Quanto al concetto di opere di completamento, con riferimento ad una fattispecie consistente nel “completamento delle opere civili, interne ed esterne, quali tramezzature, tompagnature, intonaci, pavimentazione, infissi, impianti eseguiti a norma, allacciamenti ai servizi di erogazione primaria quali quello elettrico, telefonico, del gas, acquedotto nonché l’allacciamento fognario e, inoltre, nell’esecuzione degli ultimi due rampanti della scala esistente”, il T.A.R. Campania qualificava i suddetti interventi come “opere tutte sicuramente non comportanti modificazioni strutturali tali da rendere il manufatto diverso da quello condonando, all’epoca della presentazione dell’istanza completo al rustico e munito di copertura e tompagnature” (T.A.R. Campania, Napoli, sentenza n. 8088 del 17 giugno 2006).

I criteri fondamentali, di elaborazione giurisprudenziale, che consentono di contraddistinguere la fattispecie dei lavori di completamento sono indicati in questi termini:
“Le caratteristiche essenziali dei lavori di completamento di cui all’art. 35, comma 8 della legge n. 47 del 1985, consistono nella loro assoluta necessità ai fini della utilizzabilità concreta del manufatto oggetto di condono e nella irrilevanza o, comunque, marginalità delle stesse, nel senso che le medesime non devono essere tali da aggiungere un quid novi alla consistenza ed alla conformazione strutturale dell’edificio così come oggettivamente identificabile al momento della ultimazione.

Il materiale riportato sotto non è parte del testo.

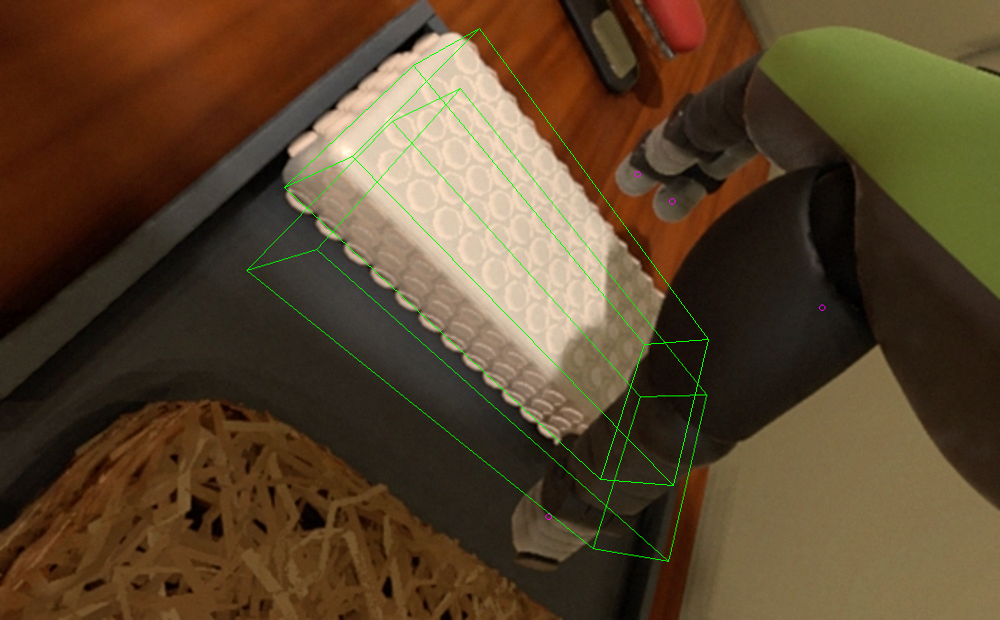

Non possono, quindi, essere considerate opere di completamento quelle che realizzino nuovi volumi o attribuiscano una diversa caratterizzazione strutturale e tipologica al manufatto già realizzato (cfr. T.A.R. Lombardia Milano, sez. II, 27 novembre 1991, n. 1316 che ha escluso la natura di opere di completamento per quelle volte alla chiusura e al tamponamento di una preesistente tettoia, manufatto, autonomamente utilizzabile e condonabile anche in assenza dell’esecuzione delle predette opere; cfr. altresì T.A.R. Lazio, sez. II, 29 maggio 1990, n. 1156, per cui non può essere legittimamente eseguito un edificio su di una platea di cemento già realizzata invocando il potere di completamento di cui all’art. 35 cit., trattandosi di opera già di per sè completa e funzionale come piazzale di servizio o di parcheggio rispetto ad altro fabbricato)” (T.A.R. Lombardia, sentenza n. 3815 del 28 giugno 2005, vedasi anche T.A.R. Lombardia, n. 1316 del 27 novembre 1991).

Riassumendo i suddetti criteri, sono considerate opere di completamento quelle assolutamente necessarie ai fi ni della utilizzabilità concreta del manufatto e marginali rispetto alla conformazione strutturale dell’edificio. In termini negativi, non sono opere di completamento quelle che realizzino nuovi volumi ed aggiungano un quid novi alla consistenza ed alla conformazione strutturale e tipologica dell’edificio. Nel rispetto dei suddetti criteri, appare inoltre pacifico che la finalità della norma sia proprio quella di consentire la realizzazione di quegli interventi necessari a garantire la concreta utilizzabilità del manufatto rimasto incompiuto (in questi termini: Consiglio di Stato, sentenza n. 6072 del 20 giugno 2006).